Feeds:
Posts
Comments

Posts Tagged ‘Masalah sampah’

Salah satu berita di VOAnews.com pada 16/3/12 yang berjudul “Puluhan Personil Kopassus Bersihkan Sampah Bengawan Solo” menyentak perhatian saya. Diberitakan puluhan anggota Kopassus dengan menggunakan delapan perahu karet menyusuri sungai Bengawan Solo untuk menjaring sampah-sampah yang mengapung. Rute yang ditempuh hampir 30 kilometer!

Saya bertanya-tanya dalam hati; kenapa harus Kopassus? Pasukan baret merah itu harusnya melaksanakan tugas-tugas khusus atau tugas berat militer, bukan melakukan tugas ‘ringan’ yang menjadi tanggung jawab masyarakat umum.

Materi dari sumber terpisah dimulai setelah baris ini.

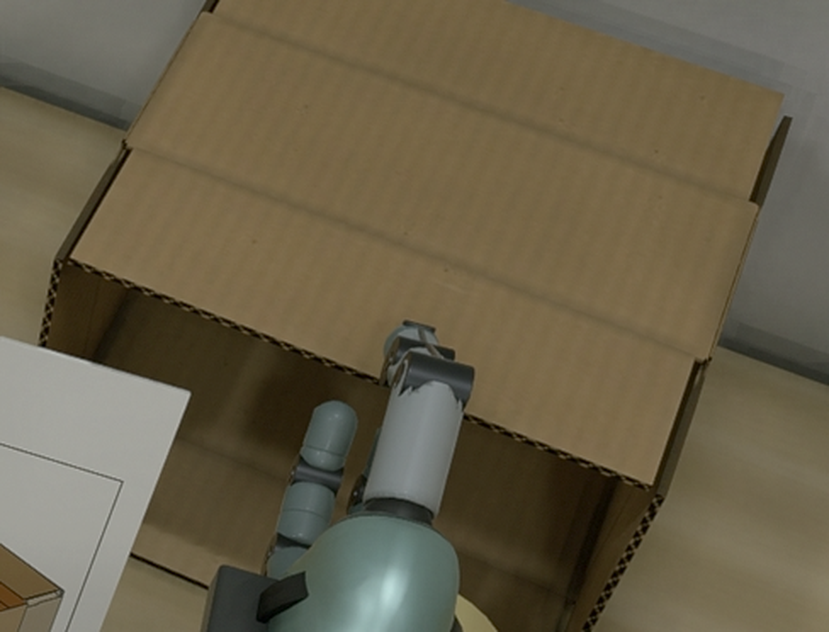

Bahkan tugas ‘ringan’ itu seharusnya tak perlu ada kalau saja masyarakat bisa lebih cerdas untuk tidak membuang sampah ke sungai.

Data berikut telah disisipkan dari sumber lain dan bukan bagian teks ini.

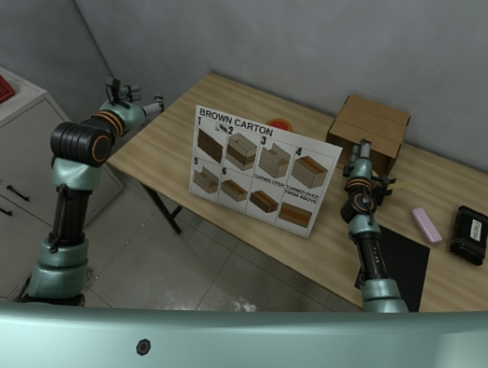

Sebegitu rendahkah kesadaran kita untuk menjaga lingkungan kita sendiri? Tak heran sampai detik ini, sampah masih menjadi masalah pelik yang dihadapi berbagai daerah di Indonesia.

Di salah satu post saya di blog yang lain, saya juga pernah menuliskan kegelisahan saya perihal kebiasaan buruk masyarakat kita membuang sampah sembarangan. Termasuk membuang sampah sembarangan di tempat wisata. Mulai dari pantai wisata terpencil di pulau Batam, pantai Kuta di Bali, sampai wisata Gunung Bromo di Jawa Timur yang kondang secara internasional, tak ada yang bebas dari masalah sampah. Ada saja yang tega buang sampah sembarangan di tempat wisata begini.

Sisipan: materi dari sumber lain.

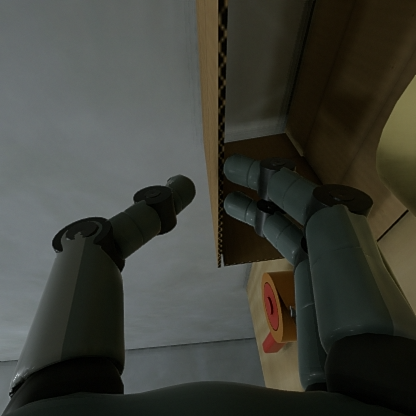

Saya betul-betul tak habis pikir, bisa-bisanya orang yang datang jauh-jauh ke suatu tempat untuk menikmati panorama alamnya, kemudian dengan santainya mengotori tempat yang dia kunjungi itu. Well, mungkin masing-masing berpikir “Ah cuma sepotong-dua potong sampah ini…”. Tapi bagaimana kalau 1000 orang pengunjung semuanya berpikiran yang sama?

Tapi waktu itu saya berpikir terlalu jauh. Jangankan tempat wisata, lingkungan tempat tinggal sendiri saja kita masih belum bisa menjaga kebersihannya. Warga yang tinggal di pinggiran sungai misalnya (termasuk bengawan solo), ketika membuang sampah ke sungai mereka masih bisa lho berpikir “Ah cuma sekantong plastik ini..”. Dan sama sekali tidak pernah membalik cara berpikir: Bagaimana kalau sejuta warga yang tinggal di pinggiran sungai melakukan hal yang sama..?

Sampah-sampah yang dibuang ke sungai tersebut kemudian menumpuk, mengendap, menyebabkan pendangkalan. Sementara volume air terus bertambah karena DASnya banyak beralih fungsi. Ujung-ujungnya tak lain tak bukan; Banjir. Siapa yang rugi?

*****

Sebagai orang batam, saya selalu malu pada negara tetangga Singapura yang cuma sepelemparan batu dari sini. Di Singapura itu, sulit mencari tempat kotor, semuanya bersih. Sementara di seberang sini, di batam, sulit mencari tempat yang bersih, semuanya kotor.

Di Singapura yang penduduknya lebih 5 juta jiwa itu sampah bisa dikelola dengan baik. Sementara Batam yang jumlah penduduknya cuma 20% dari Singapura belakangan ini bermasalah sekali dengan sampah. Dinas terkait lalai. Sampah warga banyak yang tak terangkut, alhasil warga membuang sampah di tepi-tepi jalan protokol kota. Memalukan sekali!

Orang Indonesia hapal benar bahwa kebersihan itu sebagian dari iman. Tapi entah kenapa implementasinya dalam kehidupan sehari-hari terasa begitu berat. Sepertinya ini memang soal mental. Mental yang bebal dan korup.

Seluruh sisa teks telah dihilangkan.